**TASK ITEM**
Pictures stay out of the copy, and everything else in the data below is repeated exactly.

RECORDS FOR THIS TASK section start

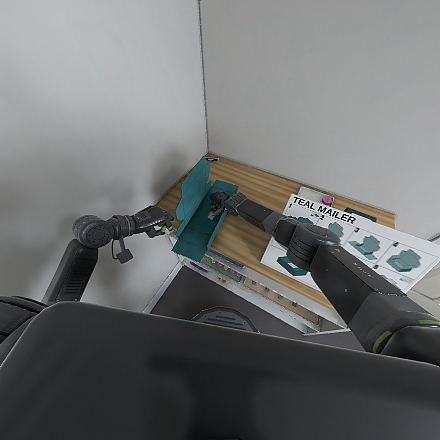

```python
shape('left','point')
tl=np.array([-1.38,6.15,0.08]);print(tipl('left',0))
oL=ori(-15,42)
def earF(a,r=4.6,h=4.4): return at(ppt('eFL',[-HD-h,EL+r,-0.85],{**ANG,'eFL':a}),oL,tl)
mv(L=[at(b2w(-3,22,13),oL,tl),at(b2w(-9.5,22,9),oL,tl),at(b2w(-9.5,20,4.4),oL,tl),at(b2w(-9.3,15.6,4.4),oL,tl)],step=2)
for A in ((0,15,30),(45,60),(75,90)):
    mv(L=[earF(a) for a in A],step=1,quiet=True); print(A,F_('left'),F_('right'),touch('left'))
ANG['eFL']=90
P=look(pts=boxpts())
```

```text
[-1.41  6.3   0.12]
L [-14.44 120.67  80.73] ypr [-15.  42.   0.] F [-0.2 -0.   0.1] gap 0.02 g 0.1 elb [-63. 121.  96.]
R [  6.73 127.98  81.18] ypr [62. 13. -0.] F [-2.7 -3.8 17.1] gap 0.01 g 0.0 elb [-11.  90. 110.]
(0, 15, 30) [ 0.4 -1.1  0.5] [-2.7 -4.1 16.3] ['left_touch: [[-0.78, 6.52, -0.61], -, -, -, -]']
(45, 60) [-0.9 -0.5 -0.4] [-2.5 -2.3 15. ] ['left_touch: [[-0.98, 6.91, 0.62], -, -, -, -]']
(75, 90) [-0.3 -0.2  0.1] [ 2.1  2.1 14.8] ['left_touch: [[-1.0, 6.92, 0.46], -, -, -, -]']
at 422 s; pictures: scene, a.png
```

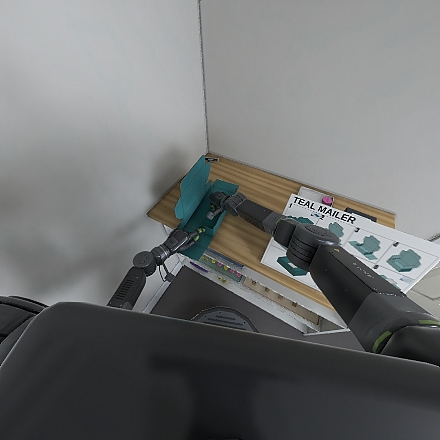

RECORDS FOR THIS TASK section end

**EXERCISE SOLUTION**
```python
shape('left','point')
tl=np.array([-1.38,6.15,0.08]);print(tipl('left',0))
oL=ori(-15,42)
def earF(a,r=4.6,h=4.4): return at(ppt('eFL',[-HD-h,EL+r,-0.85],{**ANG,'eFL':a}),oL,tl)
mv(L=[at(b2w(-3,22,13),oL,tl),at(b2w(-9.5,22,9),oL,tl),at(b2w(-9.5,20,4.4),oL,tl),at(b2w(-9.3,15.6,4.4),oL,tl)],step=2)
for A in ((0,15,30),(45,60),(75,90)):
    mv(L=[earF(a) for a in A],step=1,quiet=True); print(A,F_('left'),F_('right'),touch('left'))
ANG['eFL']=90
P=look(pts=boxpts())
```

```text
[-1.41  6.3   0.12]
L [-14.44 120.67  80.73] ypr [-15.  42.   0.] F [-0.2 -0.   0.1] gap 0.02 g 0.1 elb [-63. 121.  96.]
R [  6.73 127.98  81.18] ypr [62. 13. -0.] F [-2.7 -3.8 17.1] gap 0.01 g 0.0 elb [-11.  90. 110.]
(0, 15, 30) [ 0.4 -1.1  0.5] [-2.7 -4.1 16.3] ['left_touch: [[-0.78, 6.52, -0.61], -, -, -, -]']
(45, 60) [-0.9 -0.5 -0.4] [-2.5 -2.3 15. ] ['left_touch: [[-0.98, 6.91, 0.62], -, -, -, -]']
(75, 90) [-0.3 -0.2  0.1] [ 2.1  2.1 14.8] ['left_touch: [[-1.0, 6.92, 0.46], -, -, -, -]']
at 422 s; pictures: scene, a.png
```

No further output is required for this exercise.